With Brexit negotiations due to begin shortly after the 8 June election, the SNP wants to see the question of skilled immigration addressed. The manifesto promises continues support for a post-study work visa and “ straightforward access to permanent residence”.
But it wants a clean break from the UK’s immigration policy:
Our vision of Scotland is one of an open country that looks outwards, and encourages the best and brightest from Europe, and around the world, to make Scotland their home.
Scotland needs an immigration policy suited to our specific circumstances and needs. Scotland needs people to want to work here, in our businesses, our universities and in our public services. The current UK one-size-fits-all approach to immigration is failing Scotland.
The SNP will continue to seek devolution of immigration powers so that Scotland can have an immigration policy that works for our economy and society.
On the subject of the post-Brexit status of EU citizens currently living in the UK, the SNP says:
Throughout the Brexit process the UK government has treated EU nationals living in the UK as bargaining chips. It is shameful, and it must end. SNP MPs will continue to press the UK government to confirm the rights of EU nationals to remain as a matter of urgency.

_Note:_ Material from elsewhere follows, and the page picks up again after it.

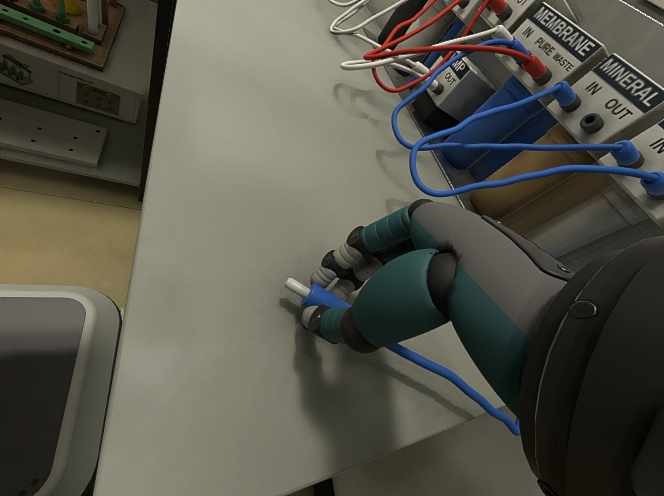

We expect the rights of UK nationals living in the EU to be guaranteed in the same way.
The Nats are also committed to trying to kill off the Skills Levy, which the Conservative Party is committed to continuing and increasing:
The UK government recently introduced a Skills Immigration Charge – a charge for employers, including the public sector, of £1,000 per non-EEA worker per year. This fee will lead to skills shortages, harm our economy and remove funding from frontline public services. We oppose this policy and remain concerned that the UK government will implement a similar charge for workers from the EU post-Brexit. SNP MPs will oppose any such moves, and press for the charge to be scrapped altogether.
The Single Market
The SNP line here is that it wants Scotland to remain in the Single Market. With the Tories and Labour both open to or resigned to leaving that, how the SNP will deliver on this remains unclear, but the manifesto reiterates Sturgeon’s frequent insistence that she has a seat at the negotiating table:
We will hold the Tories to account, making sure they cannot trade away Scotland’s industries in Brexit negotiations. We will fight for Single Market membership. And we will demand new powers, so we can continue to encourage the best and brightest from around the world to make Scotland their home, and contribute to our economy and society.
But in terms of bringing inward investment to Scotland, there’s some bad news:
We will not support further reductions to Corporation Tax.

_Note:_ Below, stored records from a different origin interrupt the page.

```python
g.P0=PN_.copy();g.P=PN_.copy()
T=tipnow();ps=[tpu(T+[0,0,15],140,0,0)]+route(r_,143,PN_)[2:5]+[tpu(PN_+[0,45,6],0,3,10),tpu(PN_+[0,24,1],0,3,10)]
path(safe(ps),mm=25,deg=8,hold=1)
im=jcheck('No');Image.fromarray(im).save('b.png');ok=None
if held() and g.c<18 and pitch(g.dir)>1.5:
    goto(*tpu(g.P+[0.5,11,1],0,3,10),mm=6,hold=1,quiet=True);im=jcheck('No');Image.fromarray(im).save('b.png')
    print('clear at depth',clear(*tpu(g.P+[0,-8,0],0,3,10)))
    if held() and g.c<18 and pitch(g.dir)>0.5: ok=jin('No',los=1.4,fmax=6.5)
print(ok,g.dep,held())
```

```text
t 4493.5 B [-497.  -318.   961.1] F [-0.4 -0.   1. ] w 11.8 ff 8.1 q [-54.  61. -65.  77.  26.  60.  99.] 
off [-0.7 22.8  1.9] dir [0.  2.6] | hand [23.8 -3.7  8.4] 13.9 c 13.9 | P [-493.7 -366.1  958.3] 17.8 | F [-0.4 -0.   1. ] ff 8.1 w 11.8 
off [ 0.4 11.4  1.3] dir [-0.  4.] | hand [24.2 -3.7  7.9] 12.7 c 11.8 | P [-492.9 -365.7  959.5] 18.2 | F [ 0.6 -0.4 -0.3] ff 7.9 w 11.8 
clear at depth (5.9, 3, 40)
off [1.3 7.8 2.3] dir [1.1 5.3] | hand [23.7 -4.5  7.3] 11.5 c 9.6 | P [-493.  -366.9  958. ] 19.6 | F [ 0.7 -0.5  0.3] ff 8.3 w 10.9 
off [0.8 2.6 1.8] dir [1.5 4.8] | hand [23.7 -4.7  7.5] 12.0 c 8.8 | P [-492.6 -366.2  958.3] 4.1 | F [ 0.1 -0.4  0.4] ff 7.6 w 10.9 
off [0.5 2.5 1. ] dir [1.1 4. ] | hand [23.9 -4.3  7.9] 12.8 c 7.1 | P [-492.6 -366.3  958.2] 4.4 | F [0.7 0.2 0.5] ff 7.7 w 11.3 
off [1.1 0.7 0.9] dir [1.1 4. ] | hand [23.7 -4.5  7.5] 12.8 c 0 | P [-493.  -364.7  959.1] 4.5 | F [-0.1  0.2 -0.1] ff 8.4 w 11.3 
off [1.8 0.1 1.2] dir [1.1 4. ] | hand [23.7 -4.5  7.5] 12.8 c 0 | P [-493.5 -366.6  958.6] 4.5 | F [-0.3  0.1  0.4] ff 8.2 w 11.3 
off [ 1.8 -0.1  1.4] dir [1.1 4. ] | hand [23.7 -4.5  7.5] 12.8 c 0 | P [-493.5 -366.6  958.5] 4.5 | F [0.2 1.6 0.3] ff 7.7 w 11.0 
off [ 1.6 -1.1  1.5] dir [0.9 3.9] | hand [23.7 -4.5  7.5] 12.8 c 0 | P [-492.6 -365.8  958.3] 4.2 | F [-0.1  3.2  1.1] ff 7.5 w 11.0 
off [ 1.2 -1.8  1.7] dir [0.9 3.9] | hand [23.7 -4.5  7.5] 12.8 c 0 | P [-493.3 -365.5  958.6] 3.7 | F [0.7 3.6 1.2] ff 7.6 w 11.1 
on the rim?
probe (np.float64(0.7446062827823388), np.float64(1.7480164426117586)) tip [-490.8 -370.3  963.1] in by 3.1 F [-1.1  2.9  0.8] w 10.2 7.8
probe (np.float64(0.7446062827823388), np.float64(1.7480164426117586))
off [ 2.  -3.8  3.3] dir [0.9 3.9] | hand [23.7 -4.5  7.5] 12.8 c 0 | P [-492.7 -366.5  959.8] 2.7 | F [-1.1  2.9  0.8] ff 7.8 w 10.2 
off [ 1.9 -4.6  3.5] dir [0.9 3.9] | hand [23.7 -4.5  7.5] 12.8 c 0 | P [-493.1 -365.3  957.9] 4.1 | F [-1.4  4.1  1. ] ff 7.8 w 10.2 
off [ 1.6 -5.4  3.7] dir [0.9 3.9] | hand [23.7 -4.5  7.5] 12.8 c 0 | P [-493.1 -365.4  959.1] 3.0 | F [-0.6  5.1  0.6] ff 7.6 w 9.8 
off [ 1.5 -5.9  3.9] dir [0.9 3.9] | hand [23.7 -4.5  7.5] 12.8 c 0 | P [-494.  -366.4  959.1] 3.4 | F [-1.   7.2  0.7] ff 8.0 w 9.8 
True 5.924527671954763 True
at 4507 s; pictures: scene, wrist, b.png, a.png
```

The Scottish Parliament signed off on spending £400 million to deliver superfast broadband to 95% of properties across Scotland by the end of this year and the SNP argues that this ambition is on track. It’s now commiting to the remaining five percent getting the same benefits by 2021.

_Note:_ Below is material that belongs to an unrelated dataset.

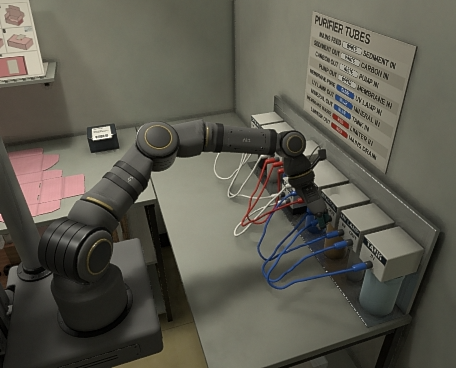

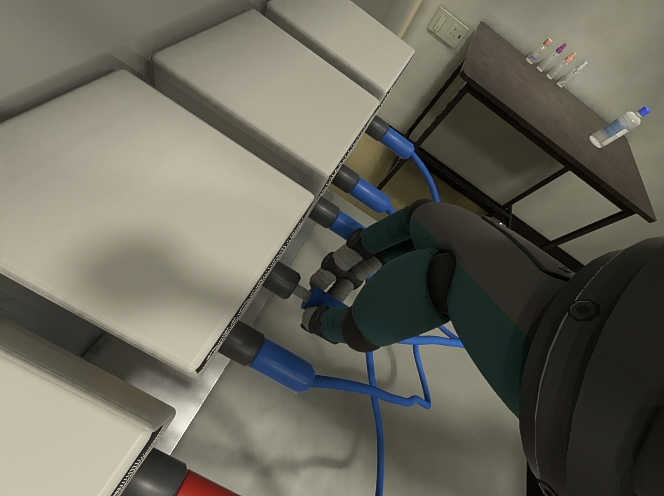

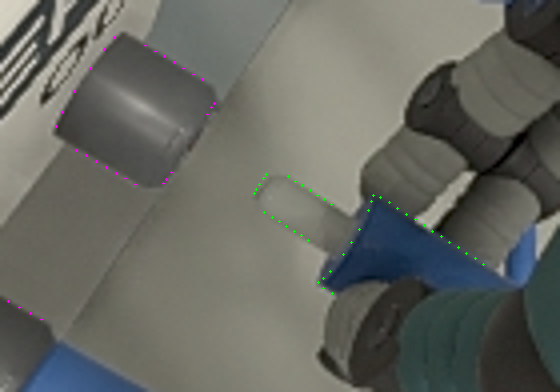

The manifesto takes credit for the SNP getting the Westminster government to guarantee a Universal Service Obligation (USO) for broadband of 10Mbps. As this was widely derided as a baseline and put in the Digital Economy Act despite House of Lords protests, this may not be such a great boast. But the manifesto promises that:
In the next parliamentary term SNP MPs will call for the USO to cover up to 30Mbps with an appropriate update mechanism to ensure that rural areas are not left behind.
On the subject of mobile coverage, there’s an acknowledgement of a problem, but no concrete plans to tackle ‘not spots’ beyond setting up a meeting:
SNP MPs will support the Cabinet Secretary for Rural Economy and Connectivity to host a summit on mobile “not spots”, inviting service providers and the UK government to put forward concrete actions for improving mobile connectivity across Scotland.
It also wants Westminster to:
provide appropriate support and resources for Scotland’s Mobile Action Plan and also to ensure that Scotland does not miss out on access to EU wide regulation in future, including plans to improve and increase fixed and mobile connectivity throughout the EU.